Militärbündnisse, seien sie auch noch so „erweitert“ und prächtig, geben keine Garantie für den Frieden. Das Engagement der USA in Vietnam und Laos oder das sowjetische in Afghanistan zeigen, zu welchen Katastrophen „gerechte“ Kriege führen, ohne auch nur den Hauch einer tragbaren Lösung anzubieten. Sie zeigen auch, dass jedes Militärengagement plötzlich aufgegeben werden kann. Den Preis zahlen die Menschen vor Ort. Die Jahrzehnte des relativen Friedens in Europa sind meiner Meinung nach nicht auf die Stabilität unserer Nationalstaaten mit ihren aktuellen Grenzen und politischen Ordnungen zurückzuführen. Vielmehr war die bipolare Welt des Kalten Krieges eine besondere Machtkonstellation, deren Interessen dieser Frieden diente.
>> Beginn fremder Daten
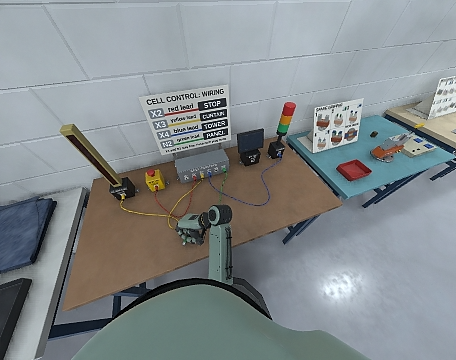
Und wenn es darauf ankam, wurde er mithilfe durchaus undemokratischer Mittel gewahrt. Ab 1989 war das nicht mehr aktuell. Und plötzlich kam zum Vorschein, dass unsere Staaten an und für sich nicht unbedingt dafür gemacht sind, gute Nachbarschaften zu pflegen und den Frieden zu fördern. Die Balkankriege, die regionalen Spannungen in Spanien oder in Italien, die Wahlerfolge der Populisten, die Konflikte in Georgien oder in der Ukraine sind nur ein paar Beispiele von vielen, von der Levante und Nordafrika ganz zu schweigen. Indem wir versuchen, krampfhaft an der genannten Ordnung festzuhalten, machen wir uns etwas vor. Wir kämpfen nämlich nicht für Gerechtigkeit und Frieden. Vielmehr hängen wir an einer maroden geopolitischen Ordnung fest, die sich letztlich nach der machtpolitischen Konstellation des Kalten Krieges sehnt.
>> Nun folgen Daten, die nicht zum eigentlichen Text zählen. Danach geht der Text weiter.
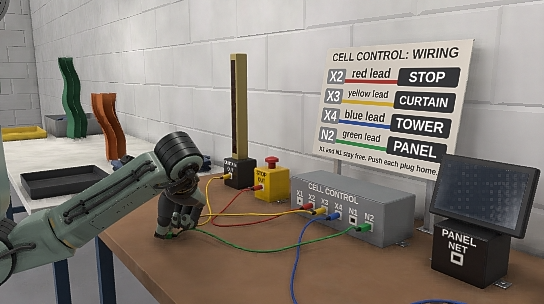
Weder ist diese Ordnung den Herausforderungen der globalen Welt von heute gewachsen, noch fördert sie das Wohlergehen der Bürger. Vielmehr bringt sie Unheil. Wir mutieren zu vergreisten Verwaltern einer angeschlagenen Erbschaft, die für eine Welt zugeschnitten war, die es nicht mehr gibt. Wenn wir den Kalten Krieg nicht einfach nur mit denselben oder auch mit anderen Akteuren reproduzieren wollen – China steht ja in den Startlöchern –, brauchen wir dringend einen Neustart. EUtopie bedeutet auf Griechisch „ein guter Ort“. EUtopie fängt mit Grundsatzfragen an. Zum Beispiel nach dem Sinn der heutigen Grenzen in Europa. EUtopie ist ein Aufruf, Europa neu zu verhandeln, mit allen Beteiligten und partizipatorisch. Und es ist auch ein Appell an die Politiker: Sollen sie endlich aufhören, nur Brände zu löschen, sondern den Mut haben, eine bessere Welt zu schaffen, im Hinblick auf das Wohlergehen ihrer Bürger.

Dieses Gespräch wurde in seiner litauischen Fassung in der Zeitung „Suvalkietis“ veröffentlicht, das Gespräch führte Algis Vaškevičius.